Lo ideal, y siguiendo los parámetros SCA, es un agua con una mineralización media de entre 50 y 150 partículas por millón (algo que debería aparecer en la etiqueta), eso sí, a la hora de mirar el residuo seco a lo que tenemos que prestar atención es a la dureza temporal, compuesta por Bicarbonatos, Cloruro, Calcio, Magnesio y Sodio. En la suma de todos estos compuestos podremos determinar si el agua es más o menos óptima para el café.

Dentro de estos parámetros, y para no hacerlo más complicado, un agua óptima para el café sería siempre la de Lanjarón.

Tipo de filtro

Aunque los más habituales son los filtros de papel, también es posible encontrar filtros metálicos en el mercado.

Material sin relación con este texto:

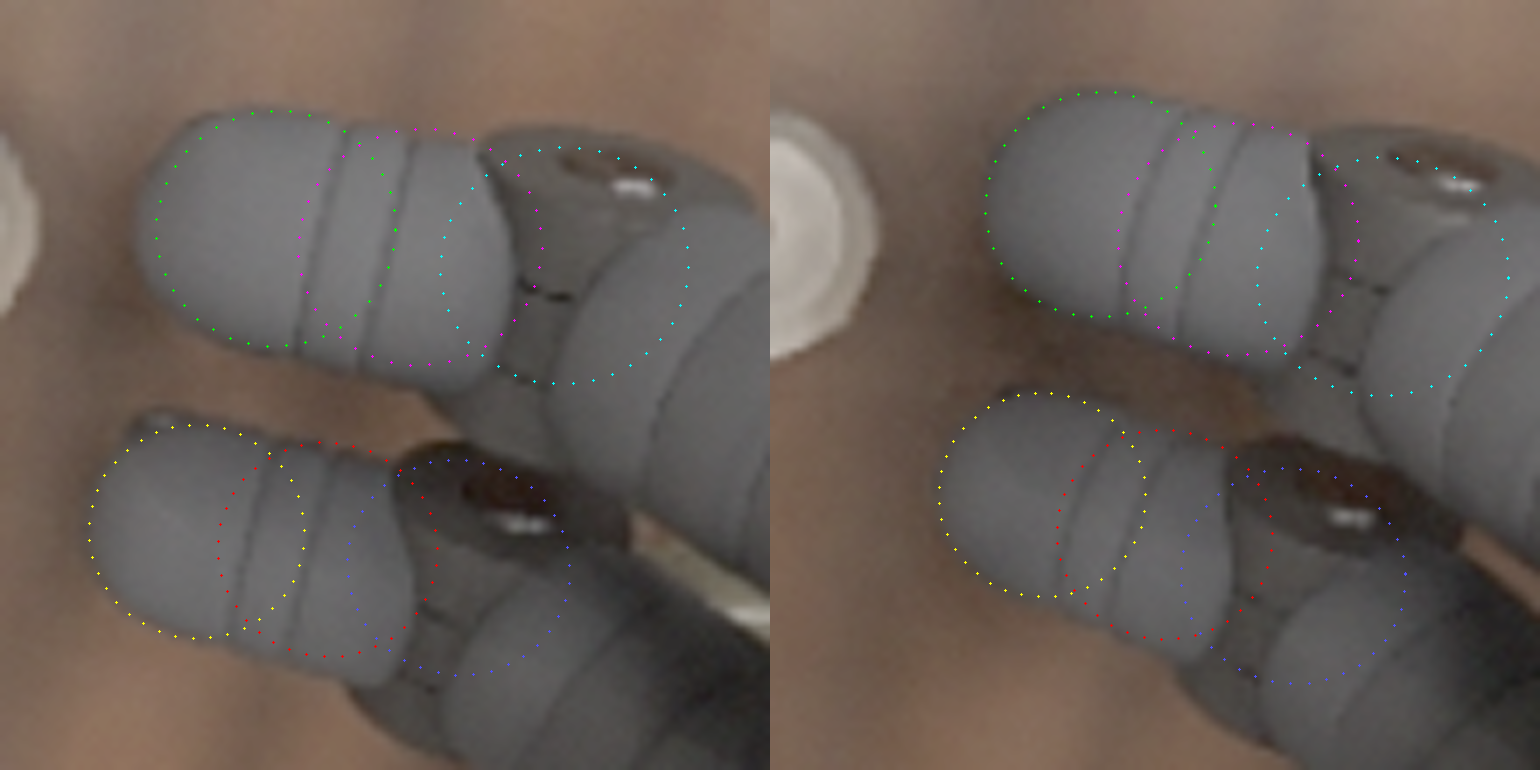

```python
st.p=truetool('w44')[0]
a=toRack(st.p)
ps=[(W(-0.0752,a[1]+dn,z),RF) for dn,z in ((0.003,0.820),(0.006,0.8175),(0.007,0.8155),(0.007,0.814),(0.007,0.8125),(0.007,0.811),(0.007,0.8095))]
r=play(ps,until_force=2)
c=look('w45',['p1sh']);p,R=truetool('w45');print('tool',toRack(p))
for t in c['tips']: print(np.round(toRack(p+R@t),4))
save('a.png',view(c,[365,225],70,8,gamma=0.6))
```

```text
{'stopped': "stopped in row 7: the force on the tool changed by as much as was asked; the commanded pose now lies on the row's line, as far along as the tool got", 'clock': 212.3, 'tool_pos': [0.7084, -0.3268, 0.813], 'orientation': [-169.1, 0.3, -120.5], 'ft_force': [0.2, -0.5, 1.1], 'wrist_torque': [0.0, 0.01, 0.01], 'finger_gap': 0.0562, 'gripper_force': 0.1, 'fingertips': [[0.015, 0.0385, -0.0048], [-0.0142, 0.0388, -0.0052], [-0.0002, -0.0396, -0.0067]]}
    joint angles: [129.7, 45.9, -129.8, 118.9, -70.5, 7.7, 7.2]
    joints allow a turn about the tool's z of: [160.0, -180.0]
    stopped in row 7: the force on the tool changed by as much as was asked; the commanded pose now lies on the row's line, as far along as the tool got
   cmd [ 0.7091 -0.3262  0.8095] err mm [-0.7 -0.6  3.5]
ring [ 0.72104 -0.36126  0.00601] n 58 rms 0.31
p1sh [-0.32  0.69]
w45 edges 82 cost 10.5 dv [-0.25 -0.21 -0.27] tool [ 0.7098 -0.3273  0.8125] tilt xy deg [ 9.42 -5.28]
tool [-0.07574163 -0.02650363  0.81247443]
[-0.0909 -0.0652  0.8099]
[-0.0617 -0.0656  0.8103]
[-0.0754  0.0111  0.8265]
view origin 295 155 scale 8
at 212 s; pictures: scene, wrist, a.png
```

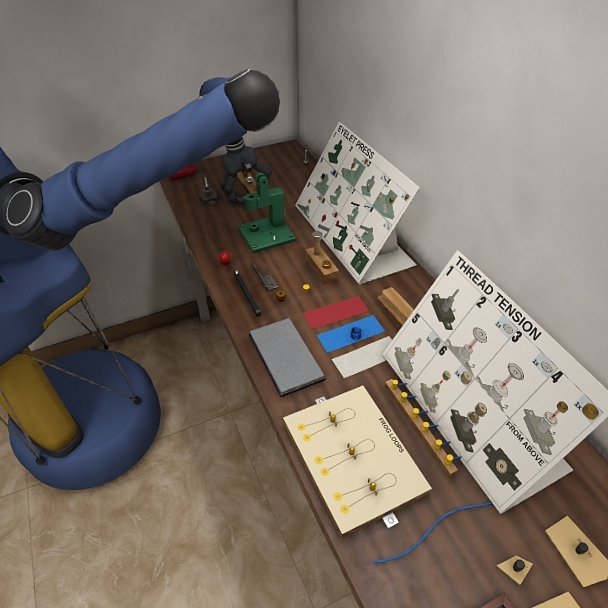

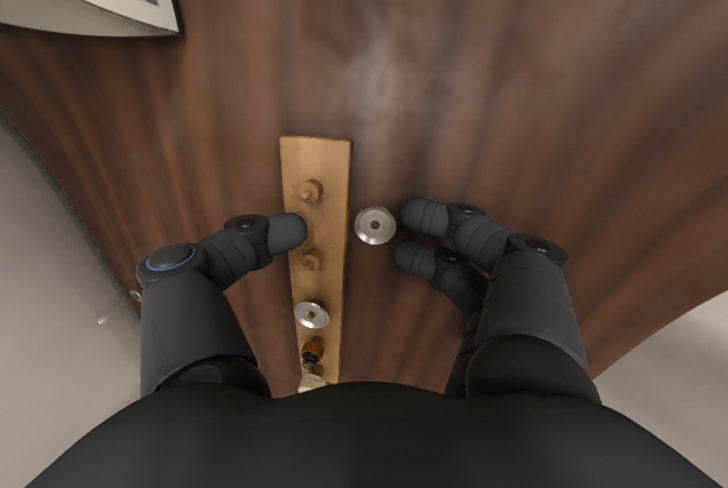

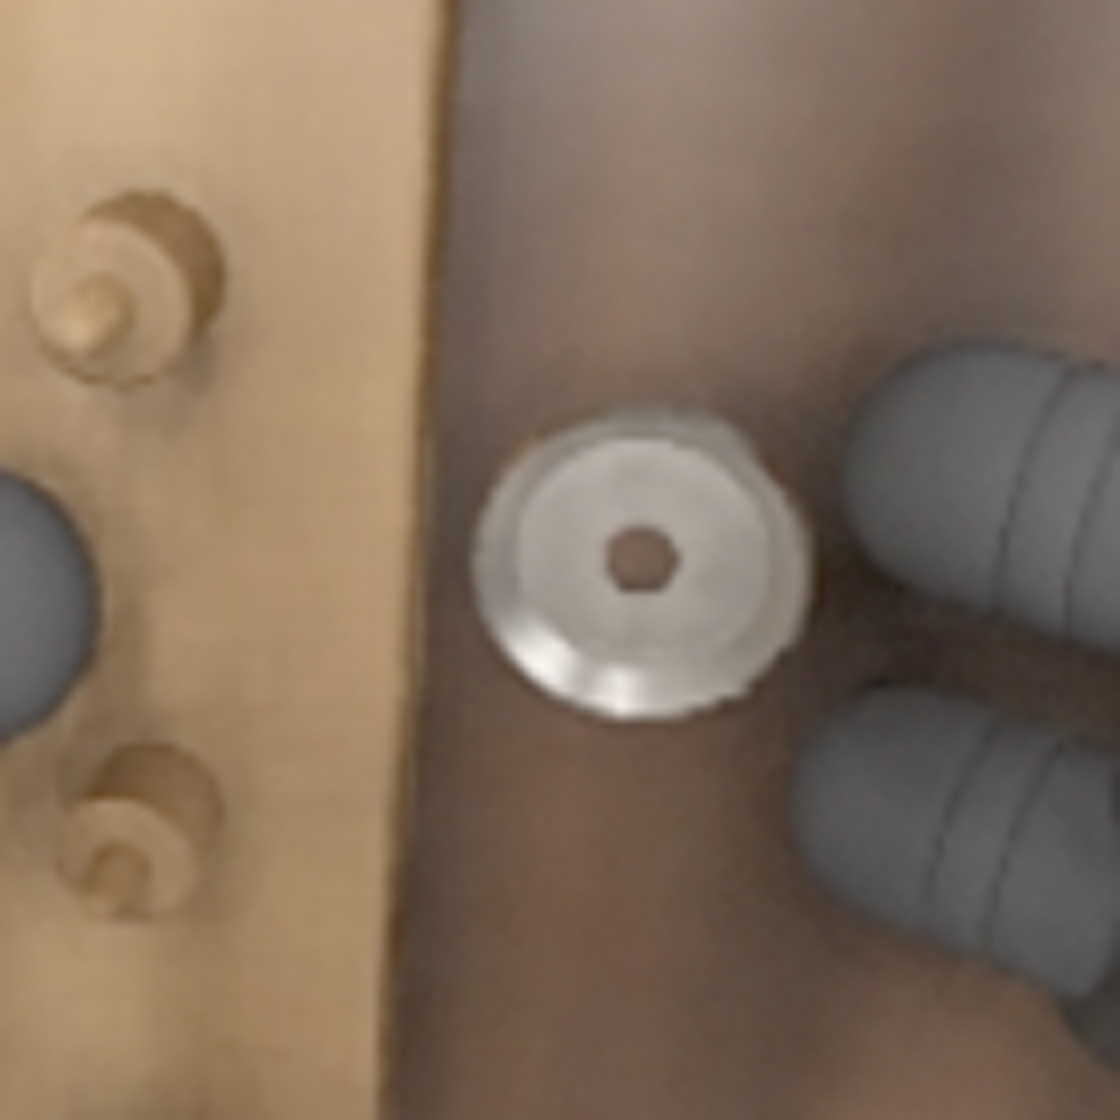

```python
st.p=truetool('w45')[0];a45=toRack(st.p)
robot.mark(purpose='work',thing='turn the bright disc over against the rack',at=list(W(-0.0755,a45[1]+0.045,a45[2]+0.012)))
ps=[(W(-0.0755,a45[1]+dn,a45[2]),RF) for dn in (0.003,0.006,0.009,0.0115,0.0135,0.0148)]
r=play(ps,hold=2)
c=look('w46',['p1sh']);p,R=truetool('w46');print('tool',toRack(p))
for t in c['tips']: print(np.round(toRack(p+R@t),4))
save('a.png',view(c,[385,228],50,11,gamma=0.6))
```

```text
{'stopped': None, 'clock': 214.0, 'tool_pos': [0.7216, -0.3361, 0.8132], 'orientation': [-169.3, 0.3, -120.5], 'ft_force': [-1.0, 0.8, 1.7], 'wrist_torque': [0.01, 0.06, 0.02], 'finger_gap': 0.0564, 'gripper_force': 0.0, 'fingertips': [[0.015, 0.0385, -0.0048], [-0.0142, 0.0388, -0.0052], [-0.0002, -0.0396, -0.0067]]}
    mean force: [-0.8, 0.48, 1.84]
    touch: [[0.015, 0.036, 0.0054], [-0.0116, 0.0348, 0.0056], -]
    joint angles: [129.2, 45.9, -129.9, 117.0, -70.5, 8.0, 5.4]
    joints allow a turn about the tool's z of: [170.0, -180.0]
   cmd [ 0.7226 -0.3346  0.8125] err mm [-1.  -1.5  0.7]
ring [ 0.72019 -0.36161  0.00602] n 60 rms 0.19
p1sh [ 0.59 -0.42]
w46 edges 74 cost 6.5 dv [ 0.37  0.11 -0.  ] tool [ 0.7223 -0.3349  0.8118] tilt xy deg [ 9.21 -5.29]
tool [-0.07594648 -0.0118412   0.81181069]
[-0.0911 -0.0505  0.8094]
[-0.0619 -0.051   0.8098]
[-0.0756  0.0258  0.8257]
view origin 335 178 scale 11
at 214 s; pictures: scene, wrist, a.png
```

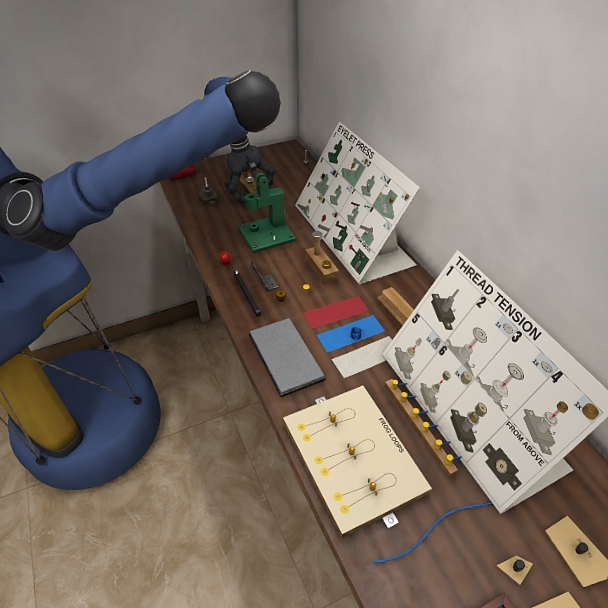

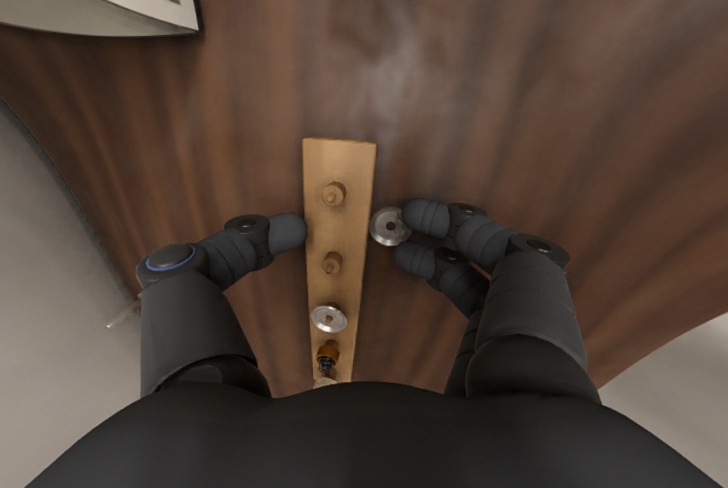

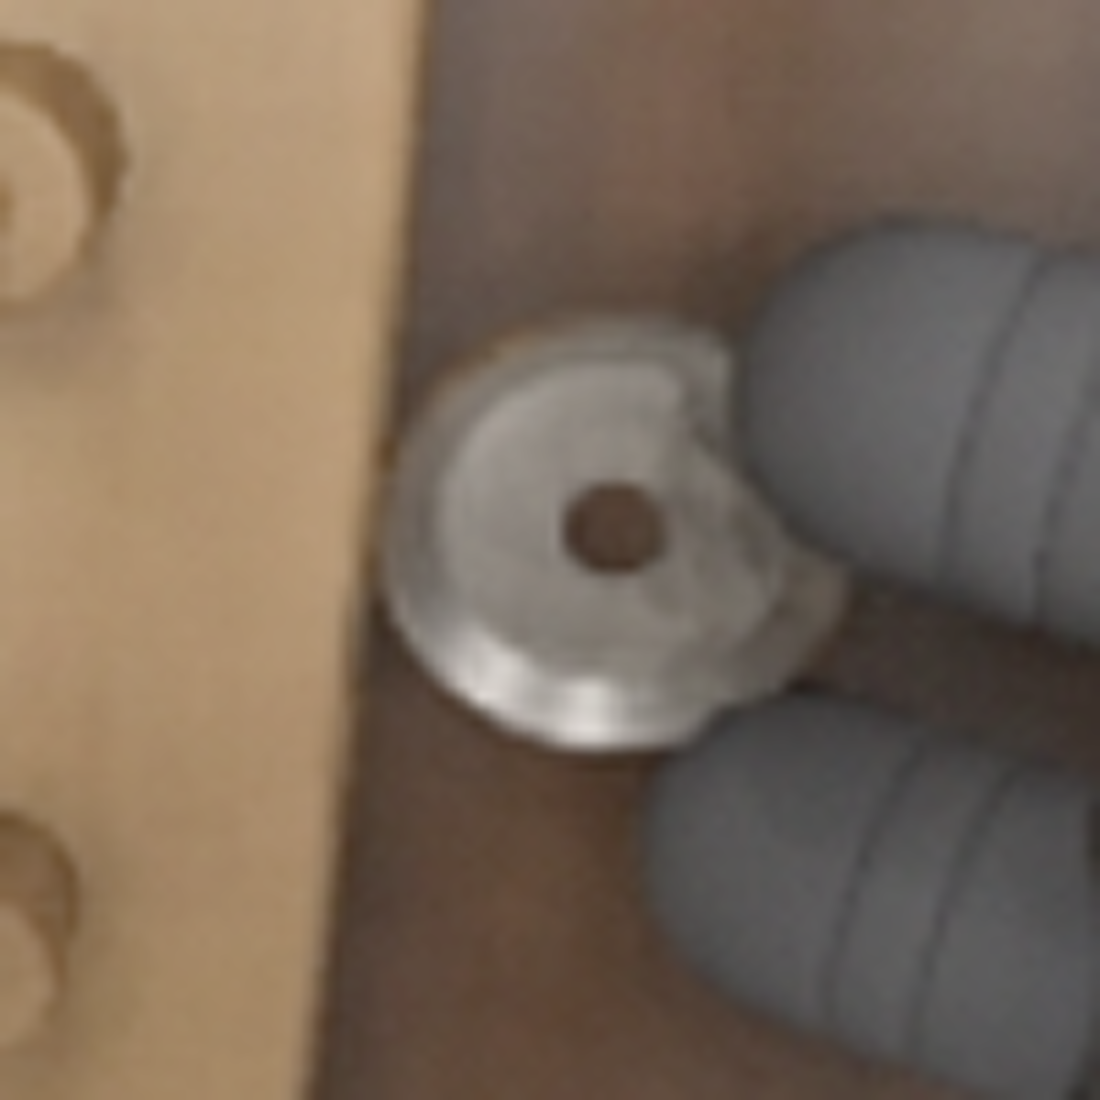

La diferencia entre uno y otro básicamente será la limpieza en taza. Un filtro metálico nos dará siempre más cuerpo (o falso cuerpo), aunque también dejará más sedimentos  de una textura arenosa  y poco agradable al paladar, razón por la que deberemos moler más grueso y, quizás, utilizar un bypass en la bebida.

Conclusión

Recordamos que con respecto a la Aeropress no hay normas escritas, y que posiblemente alterar un parámetro aleatorio puede dar un resultado inesperado y que vaya contra todo sentido común y lo descrito aquí arriba.

Por ello, para conocer con mejor precisión cómo interactúa cada uno, lo recomendable siempre es probarlo directamente en casa. Eso sí, modificando siempre un solo parámetro a la vez y observando cómo interactúan entre sí.